To participate in the Title IV programs, an institution must be authorized to offer its programs of instruction by the relevant agencies of the State in which it is located, and since July 2011, potentially in the States where an institution offers postsecondary education through distance education.  In addition, an institution must be accredited by an accrediting agency recognized by the DOE and certified as eligible by the DOE.  The DOE will certify an institution to participate in the Title IV programs only after the institution has demonstrated compliance with the HEA and the DOE’s extensive academic, administrative, and financial regulations regarding institutional eligibility and certification.  An institution must also demonstrate its compliance with these requirements to the DOE on an ongoing basis.  The University performs periodic reviews of its compliance with the various applicable regulatory requirements.  If we were ineligible to receive Title IV funding, given Title IV cash receipts represented approximately 7% of total revenues in 2011, our operations and liquidity would be minimally impacted.

 

As a result of certain events in 2012, the Company has been requested by DOE to provide a letter of credit in the amount of $105,865, which is 10% of Aspen’s Title IV receipts in 2011, by March 28, 2012.  On March 27, 2012, the Company provided the DOE with the requested letter of credit expiring March 28, 2013.  On June 18, 2012, the DOE, having reviewed Aspen’s same-day balance sheet filing and application for approval of the change in ownership and control, notified Aspen of the DOE’s requirement that Aspen increase its letter of credit by August 31, 2012 from 10% to 25% of Aspen’s Title IV receipts in 2011.  Accordingly, on August 31, 2012, the Company provided the DOE with the increased letter for which the due date was extended to December 31, 2013.  The DOE may impose additional or different terms and conditions in any final provisional program participation agreement that it may issue.

 

The HEA requires accrediting agencies to review many aspects of an institution's operations in order to ensure that the education offered is of sufficiently high quality to achieve satisfactory outcomes and that the institution is complying with accrediting standards.  Failure to demonstrate compliance with accrediting standards may result in the imposition of probation, the requirements to provide periodic reports, the loss of accreditation or other penalties if deficiencies are not remediated.

 

Because the Company operates in a highly regulated industry, it may be subject from time to time to audits, investigations, claims of noncompliance or lawsuits by governmental agencies or third parties, which allege statutory violations, regulatory infractions or common law causes of action.

 

Delaware Approval to Confer Degrees

 

Aspen is a Delaware corporation.  Delaware law requires an institution to obtain approval from the Delaware Department of Education

(“Delaware DOE”) before it may incorporate with the power to confer degrees.  On July 3, 2012, Aspen received notice from the Delaware DOE that it is granted provisional approval status effective until June 30, 2015.  Aspen is authorized by the Colorado Commission on Education to operate in Colorado as a degree granting institution.

  

Guarantee to Purchase Common Shares

 

On April 4, 2012, the Company entered into an agreement with: (i) an individual, (ii) Higher Education Group Management, Inc. (“HEMG”), a related party and principal stockholder of the Company whose president is Mr.

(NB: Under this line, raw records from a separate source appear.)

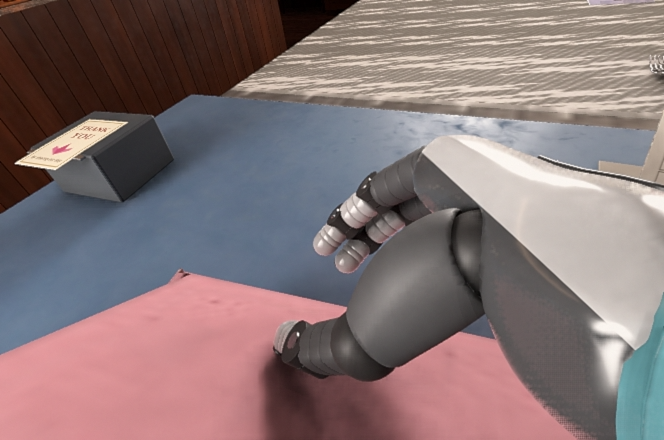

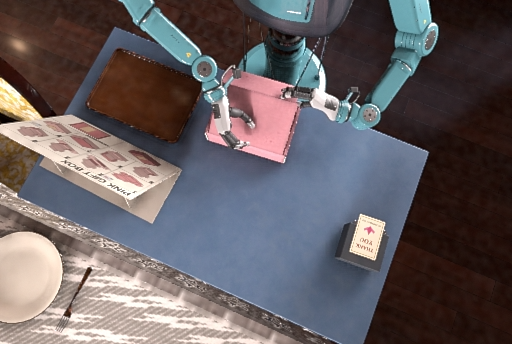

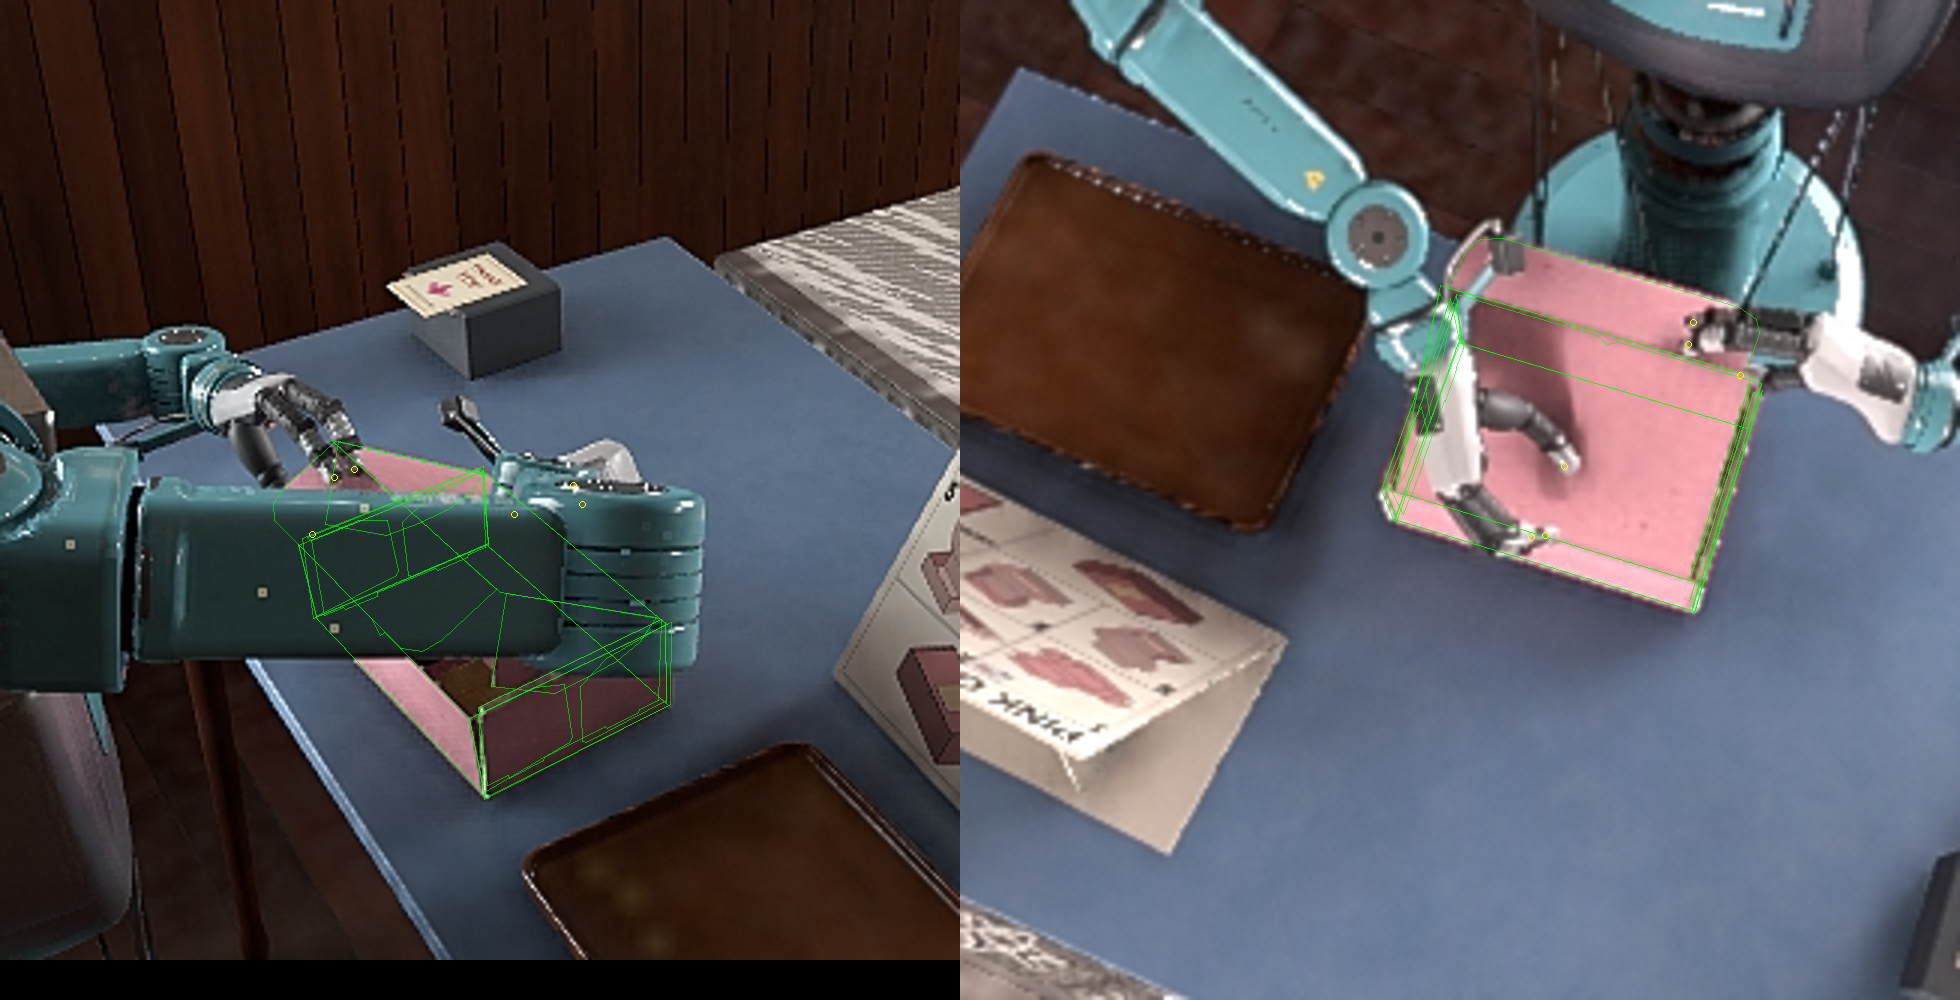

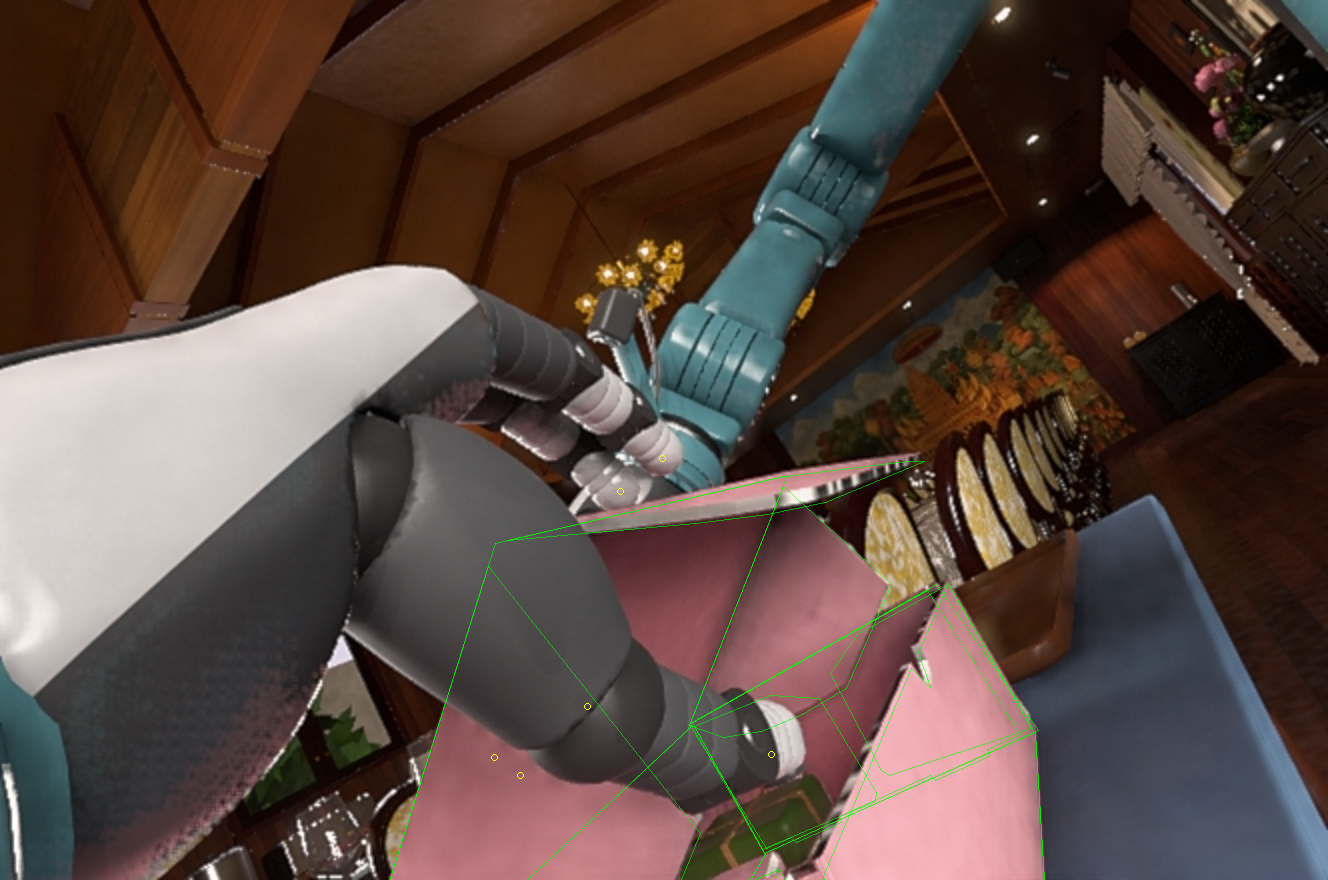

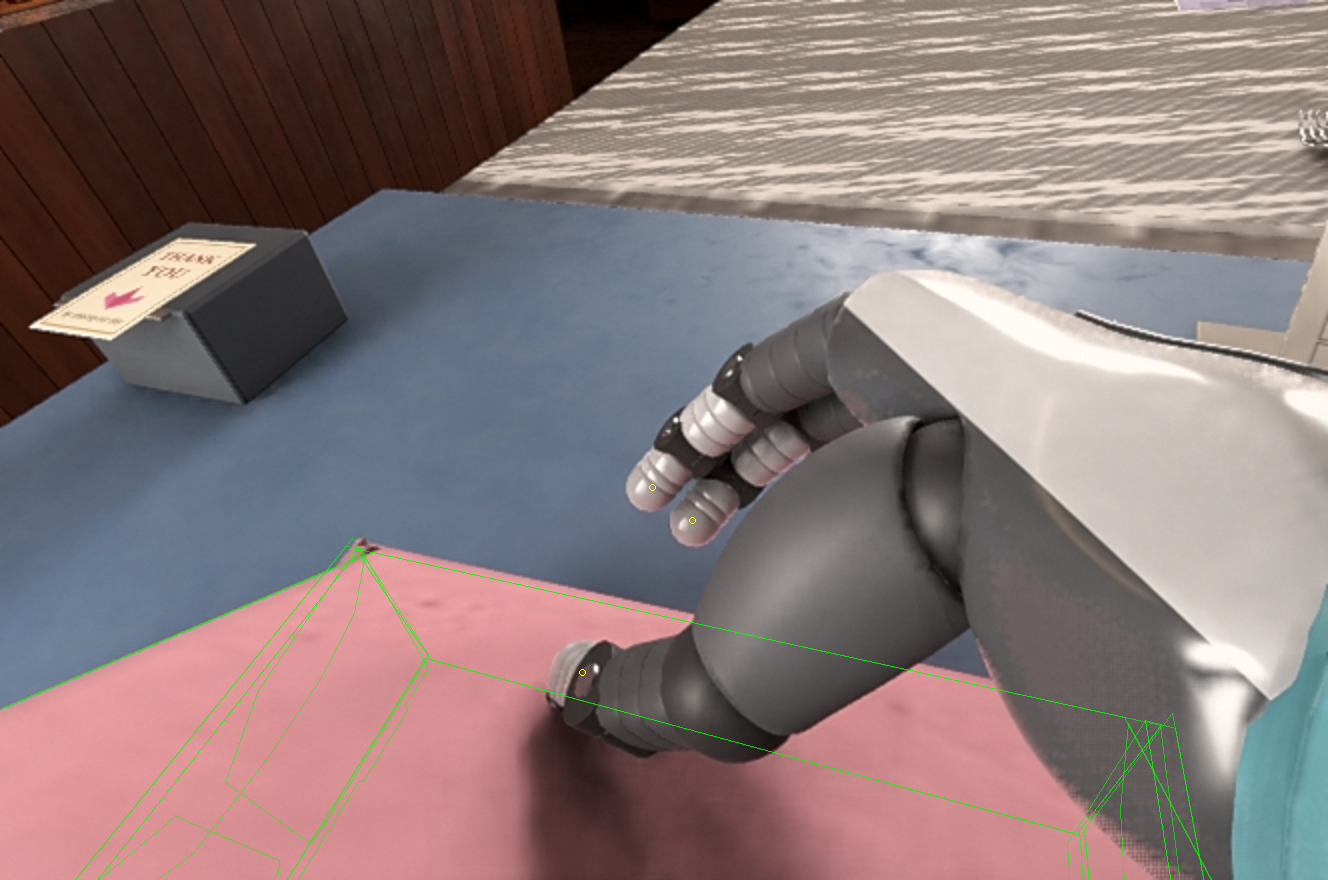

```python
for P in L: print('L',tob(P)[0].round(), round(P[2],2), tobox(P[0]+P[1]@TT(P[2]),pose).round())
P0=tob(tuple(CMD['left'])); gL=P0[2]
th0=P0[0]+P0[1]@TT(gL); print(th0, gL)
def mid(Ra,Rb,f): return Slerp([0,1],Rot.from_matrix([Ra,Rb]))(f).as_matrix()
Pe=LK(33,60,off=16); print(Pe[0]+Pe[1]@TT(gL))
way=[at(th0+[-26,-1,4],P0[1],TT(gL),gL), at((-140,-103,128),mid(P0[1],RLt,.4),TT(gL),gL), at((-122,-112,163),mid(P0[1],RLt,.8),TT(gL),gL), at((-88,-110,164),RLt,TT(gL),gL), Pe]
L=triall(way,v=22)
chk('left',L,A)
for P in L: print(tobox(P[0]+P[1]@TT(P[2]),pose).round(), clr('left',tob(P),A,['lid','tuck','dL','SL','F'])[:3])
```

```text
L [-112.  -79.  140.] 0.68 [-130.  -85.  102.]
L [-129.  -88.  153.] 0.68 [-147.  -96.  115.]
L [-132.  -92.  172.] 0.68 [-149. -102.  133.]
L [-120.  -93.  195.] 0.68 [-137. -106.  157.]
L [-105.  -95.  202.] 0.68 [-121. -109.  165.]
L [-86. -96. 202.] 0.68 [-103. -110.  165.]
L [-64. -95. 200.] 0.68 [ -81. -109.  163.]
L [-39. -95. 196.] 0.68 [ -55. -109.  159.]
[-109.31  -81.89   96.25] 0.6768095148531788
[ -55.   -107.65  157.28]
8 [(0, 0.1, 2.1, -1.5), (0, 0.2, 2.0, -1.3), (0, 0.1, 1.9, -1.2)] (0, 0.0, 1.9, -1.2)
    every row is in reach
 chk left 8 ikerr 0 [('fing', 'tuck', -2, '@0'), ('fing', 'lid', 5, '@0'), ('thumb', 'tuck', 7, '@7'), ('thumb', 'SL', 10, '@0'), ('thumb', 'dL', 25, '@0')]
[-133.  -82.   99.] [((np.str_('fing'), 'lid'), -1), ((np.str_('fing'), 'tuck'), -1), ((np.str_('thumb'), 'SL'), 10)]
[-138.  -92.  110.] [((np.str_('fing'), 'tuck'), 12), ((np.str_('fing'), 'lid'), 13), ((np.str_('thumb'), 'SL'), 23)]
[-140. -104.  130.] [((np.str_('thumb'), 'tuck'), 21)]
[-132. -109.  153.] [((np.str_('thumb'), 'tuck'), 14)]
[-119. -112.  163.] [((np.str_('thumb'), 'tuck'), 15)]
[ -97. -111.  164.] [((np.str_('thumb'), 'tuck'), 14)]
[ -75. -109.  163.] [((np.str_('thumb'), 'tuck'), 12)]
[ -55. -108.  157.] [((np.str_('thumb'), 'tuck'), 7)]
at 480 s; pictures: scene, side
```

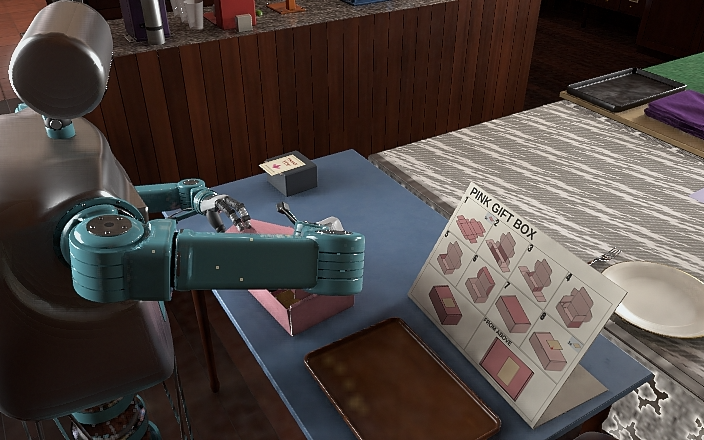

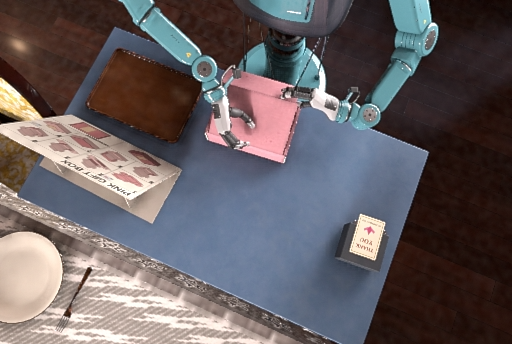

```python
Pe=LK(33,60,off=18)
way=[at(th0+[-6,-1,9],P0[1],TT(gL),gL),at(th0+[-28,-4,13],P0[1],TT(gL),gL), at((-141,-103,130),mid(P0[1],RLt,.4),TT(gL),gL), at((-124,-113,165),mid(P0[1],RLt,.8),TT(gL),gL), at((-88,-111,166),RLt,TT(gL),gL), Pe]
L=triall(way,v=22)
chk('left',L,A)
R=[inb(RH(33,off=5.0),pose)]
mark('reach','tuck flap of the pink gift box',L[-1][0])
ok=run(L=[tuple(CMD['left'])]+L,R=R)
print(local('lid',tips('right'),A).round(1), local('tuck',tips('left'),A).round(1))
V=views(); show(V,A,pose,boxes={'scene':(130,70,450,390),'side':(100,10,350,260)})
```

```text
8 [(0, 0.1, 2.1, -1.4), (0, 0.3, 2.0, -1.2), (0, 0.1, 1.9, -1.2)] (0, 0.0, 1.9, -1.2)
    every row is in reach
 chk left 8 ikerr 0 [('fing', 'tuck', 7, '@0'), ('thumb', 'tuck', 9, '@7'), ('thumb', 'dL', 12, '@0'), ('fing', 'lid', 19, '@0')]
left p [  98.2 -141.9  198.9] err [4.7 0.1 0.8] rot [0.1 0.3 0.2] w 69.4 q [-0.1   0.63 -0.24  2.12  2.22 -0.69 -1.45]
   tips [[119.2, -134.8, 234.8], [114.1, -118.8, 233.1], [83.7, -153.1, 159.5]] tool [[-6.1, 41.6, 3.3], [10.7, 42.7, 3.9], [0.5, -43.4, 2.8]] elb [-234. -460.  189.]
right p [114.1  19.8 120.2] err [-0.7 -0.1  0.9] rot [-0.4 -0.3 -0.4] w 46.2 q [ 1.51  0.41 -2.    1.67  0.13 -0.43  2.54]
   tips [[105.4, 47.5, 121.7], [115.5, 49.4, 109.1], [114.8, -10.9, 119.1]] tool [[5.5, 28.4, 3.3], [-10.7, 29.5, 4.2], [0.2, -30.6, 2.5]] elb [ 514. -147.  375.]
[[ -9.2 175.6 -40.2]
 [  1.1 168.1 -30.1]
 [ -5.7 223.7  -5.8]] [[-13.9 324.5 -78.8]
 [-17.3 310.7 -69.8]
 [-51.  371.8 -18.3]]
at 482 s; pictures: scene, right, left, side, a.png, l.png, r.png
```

Patrick Spada, the former Chairman of the Company and (iii) Mr. Patrick Spada (See Note 3).  As part of the agreement, the Company guaranteed it would purchase at least 600,000 common shares of the Company at $0.50 per share within 90 days of the agreement.  As of July 3, 2012, the guarantee resulted in a liability of the Company to purchase these shares.  As of September 30, 2012, third party investors purchased 336,000 common shares for $168,000, leaving the Company with a remaining liability to purchase 264,000 common shares for $132,000.  On October 1, 2012, the Company purchased the 264,000 common shares for $132,000 and the shares became treasury shares.